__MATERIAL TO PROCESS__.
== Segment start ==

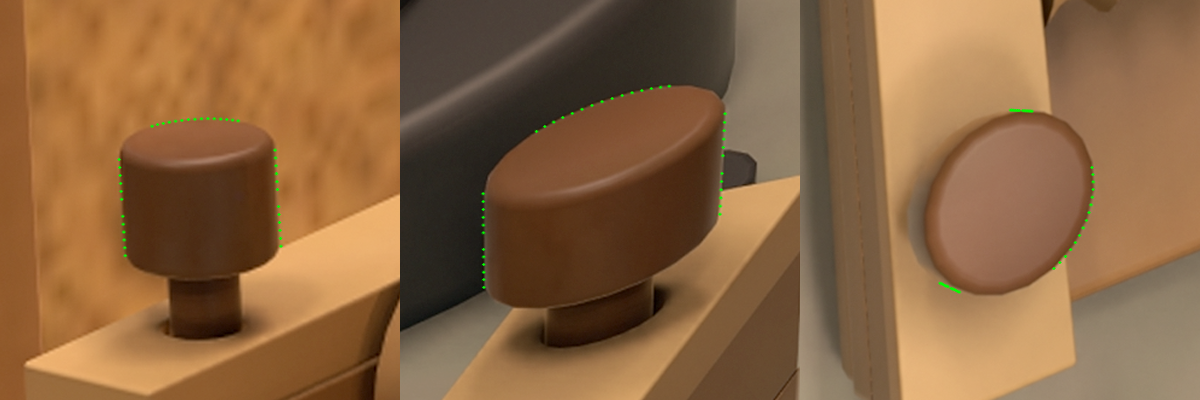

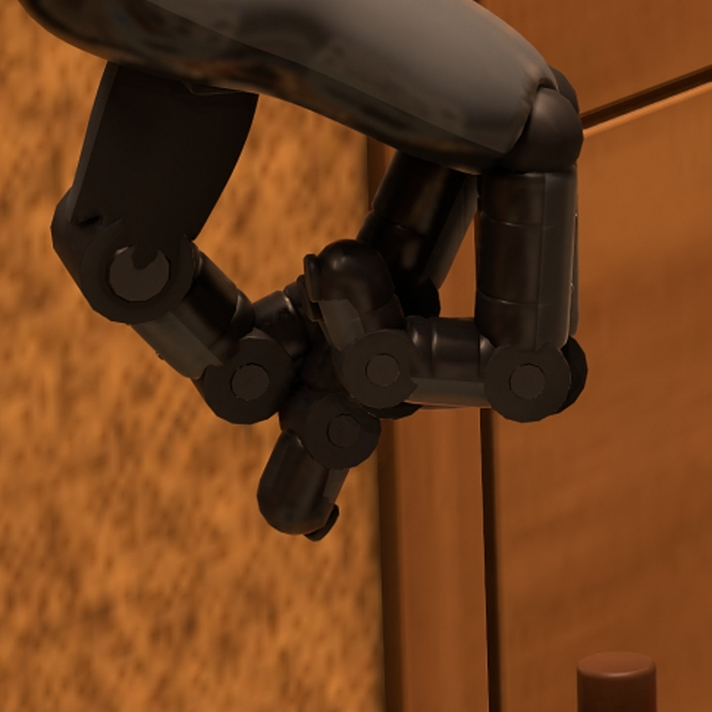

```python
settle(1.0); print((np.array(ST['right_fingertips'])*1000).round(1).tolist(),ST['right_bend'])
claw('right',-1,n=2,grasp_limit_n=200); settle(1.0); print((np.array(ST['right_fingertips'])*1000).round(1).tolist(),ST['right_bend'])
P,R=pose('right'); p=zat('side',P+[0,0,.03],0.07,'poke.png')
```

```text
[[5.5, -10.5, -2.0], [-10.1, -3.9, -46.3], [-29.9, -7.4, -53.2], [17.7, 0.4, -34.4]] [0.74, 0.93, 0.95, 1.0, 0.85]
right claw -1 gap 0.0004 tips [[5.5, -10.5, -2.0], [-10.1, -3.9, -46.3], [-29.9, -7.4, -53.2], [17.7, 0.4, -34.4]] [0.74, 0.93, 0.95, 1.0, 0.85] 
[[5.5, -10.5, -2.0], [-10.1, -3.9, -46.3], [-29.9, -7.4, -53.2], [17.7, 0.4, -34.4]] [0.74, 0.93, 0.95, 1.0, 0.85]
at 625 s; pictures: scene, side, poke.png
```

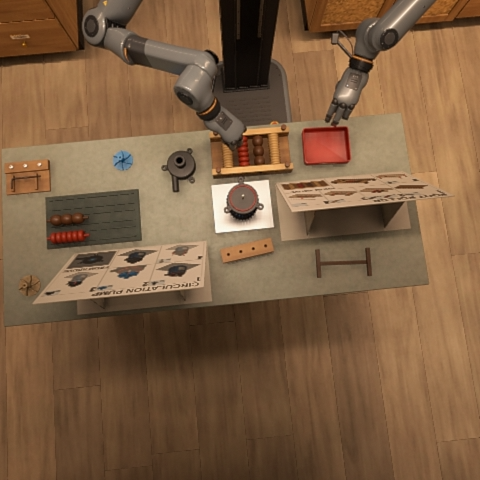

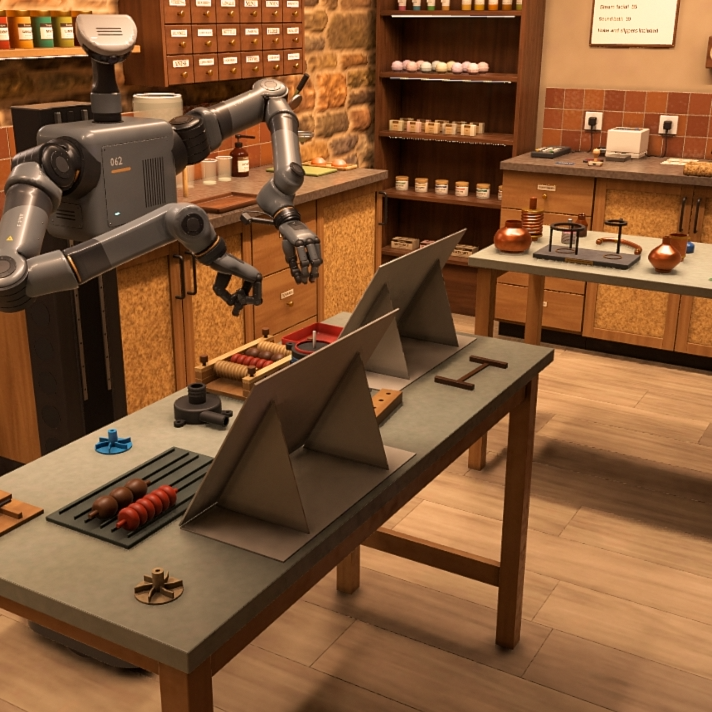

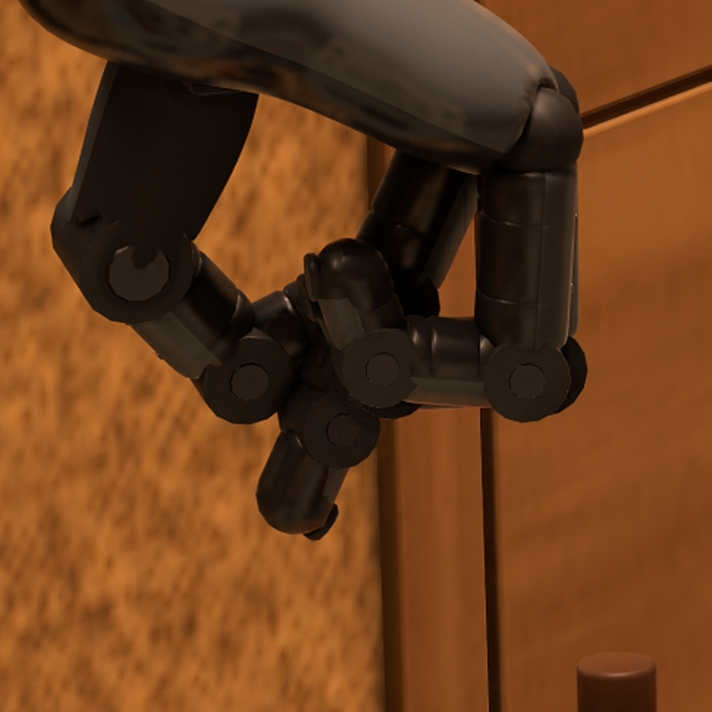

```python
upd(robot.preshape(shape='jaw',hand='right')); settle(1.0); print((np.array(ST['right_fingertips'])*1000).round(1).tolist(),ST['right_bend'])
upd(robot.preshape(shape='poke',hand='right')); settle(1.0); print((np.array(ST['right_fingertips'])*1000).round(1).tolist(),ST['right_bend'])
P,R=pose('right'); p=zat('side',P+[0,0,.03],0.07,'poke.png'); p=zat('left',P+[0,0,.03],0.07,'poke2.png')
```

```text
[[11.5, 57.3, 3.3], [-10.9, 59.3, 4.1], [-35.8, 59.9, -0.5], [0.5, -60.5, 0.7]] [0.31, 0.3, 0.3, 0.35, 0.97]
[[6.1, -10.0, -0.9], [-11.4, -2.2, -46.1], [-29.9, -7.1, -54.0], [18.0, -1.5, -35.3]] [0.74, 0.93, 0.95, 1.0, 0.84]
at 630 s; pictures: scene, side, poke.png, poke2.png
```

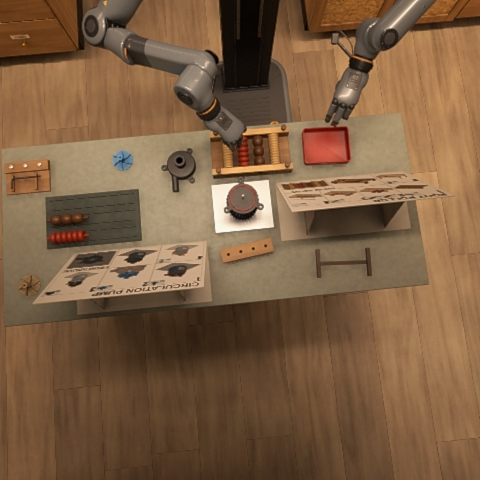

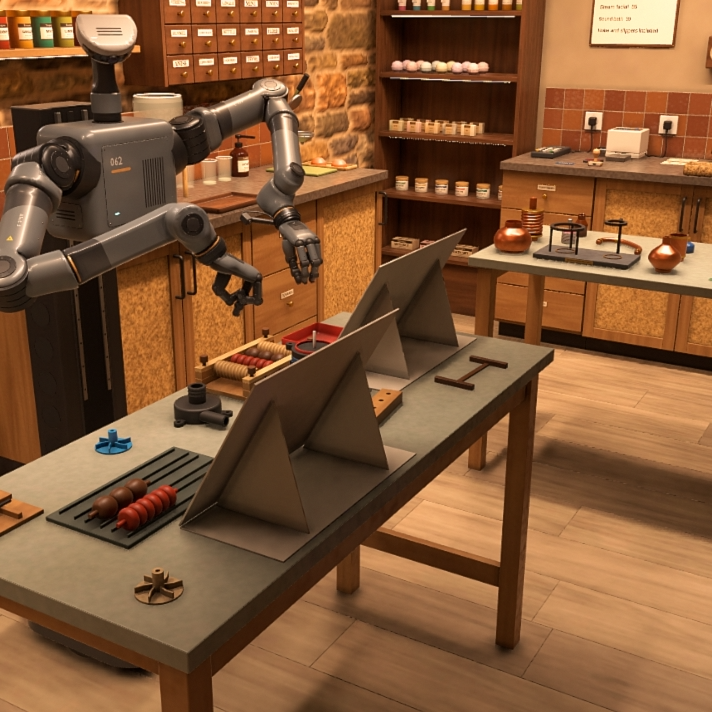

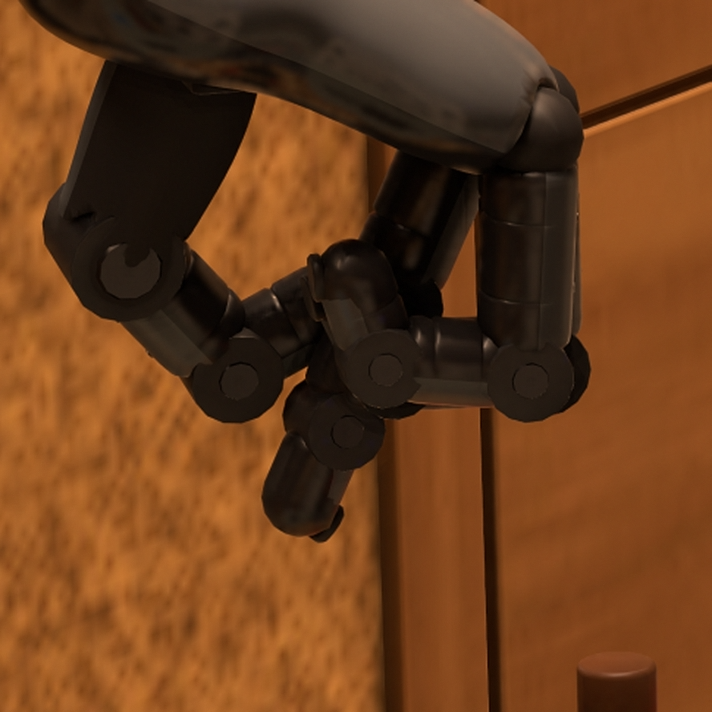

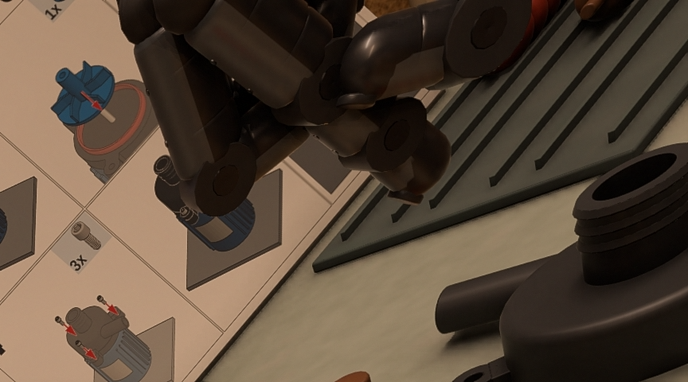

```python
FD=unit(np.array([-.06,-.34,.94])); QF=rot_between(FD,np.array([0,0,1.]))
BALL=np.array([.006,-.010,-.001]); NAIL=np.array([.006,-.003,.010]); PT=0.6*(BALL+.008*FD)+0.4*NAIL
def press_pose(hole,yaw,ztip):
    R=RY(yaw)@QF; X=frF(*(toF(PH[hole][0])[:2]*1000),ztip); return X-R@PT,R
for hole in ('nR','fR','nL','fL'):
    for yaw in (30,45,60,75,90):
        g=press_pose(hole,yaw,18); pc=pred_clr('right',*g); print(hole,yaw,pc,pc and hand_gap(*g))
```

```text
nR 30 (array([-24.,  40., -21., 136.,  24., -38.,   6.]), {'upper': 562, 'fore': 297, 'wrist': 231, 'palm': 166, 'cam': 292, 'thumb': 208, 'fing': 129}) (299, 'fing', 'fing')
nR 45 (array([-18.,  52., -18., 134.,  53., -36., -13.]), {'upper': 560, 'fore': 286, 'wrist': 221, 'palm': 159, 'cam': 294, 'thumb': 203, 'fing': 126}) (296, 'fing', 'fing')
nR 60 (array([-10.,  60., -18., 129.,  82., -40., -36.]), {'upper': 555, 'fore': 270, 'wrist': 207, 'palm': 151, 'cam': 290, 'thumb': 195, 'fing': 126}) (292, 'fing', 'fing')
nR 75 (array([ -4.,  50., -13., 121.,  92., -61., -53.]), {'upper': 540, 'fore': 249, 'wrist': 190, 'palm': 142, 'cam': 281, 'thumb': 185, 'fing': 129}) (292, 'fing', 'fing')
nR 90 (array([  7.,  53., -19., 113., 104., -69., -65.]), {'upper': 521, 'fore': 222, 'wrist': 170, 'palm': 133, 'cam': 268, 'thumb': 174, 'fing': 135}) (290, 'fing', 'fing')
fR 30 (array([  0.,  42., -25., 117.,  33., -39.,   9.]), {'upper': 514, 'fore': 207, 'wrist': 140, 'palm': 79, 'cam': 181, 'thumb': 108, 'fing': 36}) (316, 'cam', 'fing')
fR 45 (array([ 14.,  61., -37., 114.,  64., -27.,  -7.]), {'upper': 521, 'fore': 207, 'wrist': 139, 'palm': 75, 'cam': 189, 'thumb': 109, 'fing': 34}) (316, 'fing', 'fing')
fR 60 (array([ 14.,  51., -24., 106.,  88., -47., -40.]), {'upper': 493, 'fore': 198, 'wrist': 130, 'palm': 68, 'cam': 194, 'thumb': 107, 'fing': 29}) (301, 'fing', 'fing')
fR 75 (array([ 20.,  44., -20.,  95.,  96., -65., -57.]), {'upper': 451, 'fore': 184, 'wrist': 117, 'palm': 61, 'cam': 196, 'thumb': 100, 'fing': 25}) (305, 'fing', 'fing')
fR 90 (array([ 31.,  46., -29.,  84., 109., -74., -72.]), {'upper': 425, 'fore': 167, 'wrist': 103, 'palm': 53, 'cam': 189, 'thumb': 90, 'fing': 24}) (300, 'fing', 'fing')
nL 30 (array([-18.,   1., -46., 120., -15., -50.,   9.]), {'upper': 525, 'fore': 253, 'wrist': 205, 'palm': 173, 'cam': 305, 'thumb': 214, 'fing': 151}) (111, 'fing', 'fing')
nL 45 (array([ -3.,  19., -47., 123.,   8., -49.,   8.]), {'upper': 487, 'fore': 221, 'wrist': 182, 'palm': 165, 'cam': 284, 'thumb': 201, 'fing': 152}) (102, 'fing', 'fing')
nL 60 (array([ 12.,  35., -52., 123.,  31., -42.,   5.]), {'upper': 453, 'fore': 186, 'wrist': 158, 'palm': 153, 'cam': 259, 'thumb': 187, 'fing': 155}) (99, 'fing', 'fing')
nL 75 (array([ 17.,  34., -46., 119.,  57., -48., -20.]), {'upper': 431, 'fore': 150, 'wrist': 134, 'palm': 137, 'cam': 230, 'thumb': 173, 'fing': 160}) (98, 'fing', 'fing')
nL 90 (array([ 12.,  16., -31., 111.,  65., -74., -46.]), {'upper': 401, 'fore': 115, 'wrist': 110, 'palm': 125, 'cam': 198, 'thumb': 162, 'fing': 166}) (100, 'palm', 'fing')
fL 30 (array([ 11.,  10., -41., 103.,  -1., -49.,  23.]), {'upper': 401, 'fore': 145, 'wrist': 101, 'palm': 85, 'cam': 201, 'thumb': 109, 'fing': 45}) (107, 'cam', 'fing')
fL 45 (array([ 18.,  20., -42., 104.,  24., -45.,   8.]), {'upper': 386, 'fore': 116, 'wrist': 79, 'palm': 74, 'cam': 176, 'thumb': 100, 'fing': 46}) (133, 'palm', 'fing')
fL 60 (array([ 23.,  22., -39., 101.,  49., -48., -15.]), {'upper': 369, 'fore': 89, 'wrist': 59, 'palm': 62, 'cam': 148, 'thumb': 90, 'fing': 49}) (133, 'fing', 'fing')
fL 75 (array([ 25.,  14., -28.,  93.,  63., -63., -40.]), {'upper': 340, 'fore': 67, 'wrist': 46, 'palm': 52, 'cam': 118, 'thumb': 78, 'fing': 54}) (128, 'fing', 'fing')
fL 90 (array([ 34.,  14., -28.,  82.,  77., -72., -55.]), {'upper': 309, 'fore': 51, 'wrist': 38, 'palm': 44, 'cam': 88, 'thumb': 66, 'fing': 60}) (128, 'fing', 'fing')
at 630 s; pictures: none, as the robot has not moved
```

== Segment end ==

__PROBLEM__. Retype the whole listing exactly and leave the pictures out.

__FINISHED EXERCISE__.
```python
settle(1.0); print((np.array(ST['right_fingertips'])*1000).round(1).tolist(),ST['right_bend'])
claw('right',-1,n=2,grasp_limit_n=200); settle(1.0); print((np.array(ST['right_fingertips'])*1000).round(1).tolist(),ST['right_bend'])
P,R=pose('right'); p=zat('side',P+[0,0,.03],0.07,'poke.png')
```

```text
[[5.5, -10.5, -2.0], [-10.1, -3.9, -46.3], [-29.9, -7.4, -53.2], [17.7, 0.4, -34.4]] [0.74, 0.93, 0.95, 1.0, 0.85]
right claw -1 gap 0.0004 tips [[5.5, -10.5, -2.0], [-10.1, -3.9, -46.3], [-29.9, -7.4, -53.2], [17.7, 0.4, -34.4]] [0.74, 0.93, 0.95, 1.0, 0.85] 
[[5.5, -10.5, -2.0], [-10.1, -3.9, -46.3], [-29.9, -7.4, -53.2], [17.7, 0.4, -34.4]] [0.74, 0.93, 0.95, 1.0, 0.85]
at 625 s; pictures: scene, side, poke.png
```




```python
upd(robot.preshape(shape='jaw',hand='right')); settle(1.0); print((np.array(ST['right_fingertips'])*1000).round(1).tolist(),ST['right_bend'])
upd(robot.preshape(shape='poke',hand='right')); settle(1.0); print((np.array(ST['right_fingertips'])*1000).round(1).tolist(),ST['right_bend'])
P,R=pose('right'); p=zat('side',P+[0,0,.03],0.07,'poke.png'); p=zat('left',P+[0,0,.03],0.07,'poke2.png')
```

```text
[[11.5, 57.3, 3.3], [-10.9, 59.3, 4.1], [-35.8, 59.9, -0.5], [0.5, -60.5, 0.7]] [0.31, 0.3, 0.3, 0.35, 0.97]
[[6.1, -10.0, -0.9], [-11.4, -2.2, -46.1], [-29.9, -7.1, -54.0], [18.0, -1.5, -35.3]] [0.74, 0.93, 0.95, 1.0, 0.84]
at 630 s; pictures: scene, side, poke.png, poke2.png
```





```python
FD=unit(np.array([-.06,-.34,.94])); QF=rot_between(FD,np.array([0,0,1.]))
BALL=np.array([.006,-.010,-.001]); NAIL=np.array([.006,-.003,.010]); PT=0.6*(BALL+.008*FD)+0.4*NAIL
def press_pose(hole,yaw,ztip):
    R=RY(yaw)@QF; X=frF(*(toF(PH[hole][0])[:2]*1000),ztip); return X-R@PT,R
for hole in ('nR','fR','nL','fL'):
    for yaw in (30,45,60,75,90):
        g=press_pose(hole,yaw,18); pc=pred_clr('right',*g); print(hole,yaw,pc,pc and hand_gap(*g))
```

```text
nR 30 (array([-24.,  40., -21., 136.,  24., -38.,   6.]), {'upper': 562, 'fore': 297, 'wrist': 231, 'palm': 166, 'cam': 292, 'thumb': 208, 'fing': 129}) (299, 'fing', 'fing')
nR 45 (array([-18.,  52., -18., 134.,  53., -36., -13.]), {'upper': 560, 'fore': 286, 'wrist': 221, 'palm': 159, 'cam': 294, 'thumb': 203, 'fing': 126}) (296, 'fing', 'fing')
nR 60 (array([-10.,  60., -18., 129.,  82., -40., -36.]), {'upper': 555, 'fore': 270, 'wrist': 207, 'palm': 151, 'cam': 290, 'thumb': 195, 'fing': 126}) (292, 'fing', 'fing')
nR 75 (array([ -4.,  50., -13., 121.,  92., -61., -53.]), {'upper': 540, 'fore': 249, 'wrist': 190, 'palm': 142, 'cam': 281, 'thumb': 185, 'fing': 129}) (292, 'fing', 'fing')
nR 90 (array([  7.,  53., -19., 113., 104., -69., -65.]), {'upper': 521, 'fore': 222, 'wrist': 170, 'palm': 133, 'cam': 268, 'thumb': 174, 'fing': 135}) (290, 'fing', 'fing')
fR 30 (array([  0.,  42., -25., 117.,  33., -39.,   9.]), {'upper': 514, 'fore': 207, 'wrist': 140, 'palm': 79, 'cam': 181, 'thumb': 108, 'fing': 36}) (316, 'cam', 'fing')
fR 45 (array([ 14.,  61., -37., 114.,  64., -27.,  -7.]), {'upper': 521, 'fore': 207, 'wrist': 139, 'palm': 75, 'cam': 189, 'thumb': 109, 'fing': 34}) (316, 'fing', 'fing')
fR 60 (array([ 14.,  51., -24., 106.,  88., -47., -40.]), {'upper': 493, 'fore': 198, 'wrist': 130, 'palm': 68, 'cam': 194, 'thumb': 107, 'fing': 29}) (301, 'fing', 'fing')
fR 75 (array([ 20.,  44., -20.,  95.,  96., -65., -57.]), {'upper': 451, 'fore': 184, 'wrist': 117, 'palm': 61, 'cam': 196, 'thumb': 100, 'fing': 25}) (305, 'fing', 'fing')
fR 90 (array([ 31.,  46., -29.,  84., 109., -74., -72.]), {'upper': 425, 'fore': 167, 'wrist': 103, 'palm': 53, 'cam': 189, 'thumb': 90, 'fing': 24}) (300, 'fing', 'fing')
nL 30 (array([-18.,   1., -46., 120., -15., -50.,   9.]), {'upper': 525, 'fore': 253, 'wrist': 205, 'palm': 173, 'cam': 305, 'thumb': 214, 'fing': 151}) (111, 'fing', 'fing')
nL 45 (array([ -3.,  19., -47., 123.,   8., -49.,   8.]), {'upper': 487, 'fore': 221, 'wrist': 182, 'palm': 165, 'cam': 284, 'thumb': 201, 'fing': 152}) (102, 'fing', 'fing')
nL 60 (array([ 12.,  35., -52., 123.,  31., -42.,   5.]), {'upper': 453, 'fore': 186, 'wrist': 158, 'palm': 153, 'cam': 259, 'thumb': 187, 'fing': 155}) (99, 'fing', 'fing')
nL 75 (array([ 17.,  34., -46., 119.,  57., -48., -20.]), {'upper': 431, 'fore': 150, 'wrist': 134, 'palm': 137, 'cam': 230, 'thumb': 173, 'fing': 160}) (98, 'fing', 'fing')
nL 90 (array([ 12.,  16., -31., 111.,  65., -74., -46.]), {'upper': 401, 'fore': 115, 'wrist': 110, 'palm': 125, 'cam': 198, 'thumb': 162, 'fing': 166}) (100, 'palm', 'fing')
fL 30 (array([ 11.,  10., -41., 103.,  -1., -49.,  23.]), {'upper': 401, 'fore': 145, 'wrist': 101, 'palm': 85, 'cam': 201, 'thumb': 109, 'fing': 45}) (107, 'cam', 'fing')
fL 45 (array([ 18.,  20., -42., 104.,  24., -45.,   8.]), {'upper': 386, 'fore': 116, 'wrist': 79, 'palm': 74, 'cam': 176, 'thumb': 100, 'fing': 46}) (133, 'palm', 'fing')
fL 60 (array([ 23.,  22., -39., 101.,  49., -48., -15.]), {'upper': 369, 'fore': 89, 'wrist': 59, 'palm': 62, 'cam': 148, 'thumb': 90, 'fing': 49}) (133, 'fing', 'fing')
fL 75 (array([ 25.,  14., -28.,  93.,  63., -63., -40.]), {'upper': 340, 'fore': 67, 'wrist': 46, 'palm': 52, 'cam': 118, 'thumb': 78, 'fing': 54}) (128, 'fing', 'fing')
fL 90 (array([ 34.,  14., -28.,  82.,  77., -72., -55.]), {'upper': 309, 'fore': 51, 'wrist': 38, 'palm': 44, 'cam': 88, 'thumb': 66, 'fing': 60}) (128, 'fing', 'fing')
at 630 s; pictures: none, as the robot has not moved
```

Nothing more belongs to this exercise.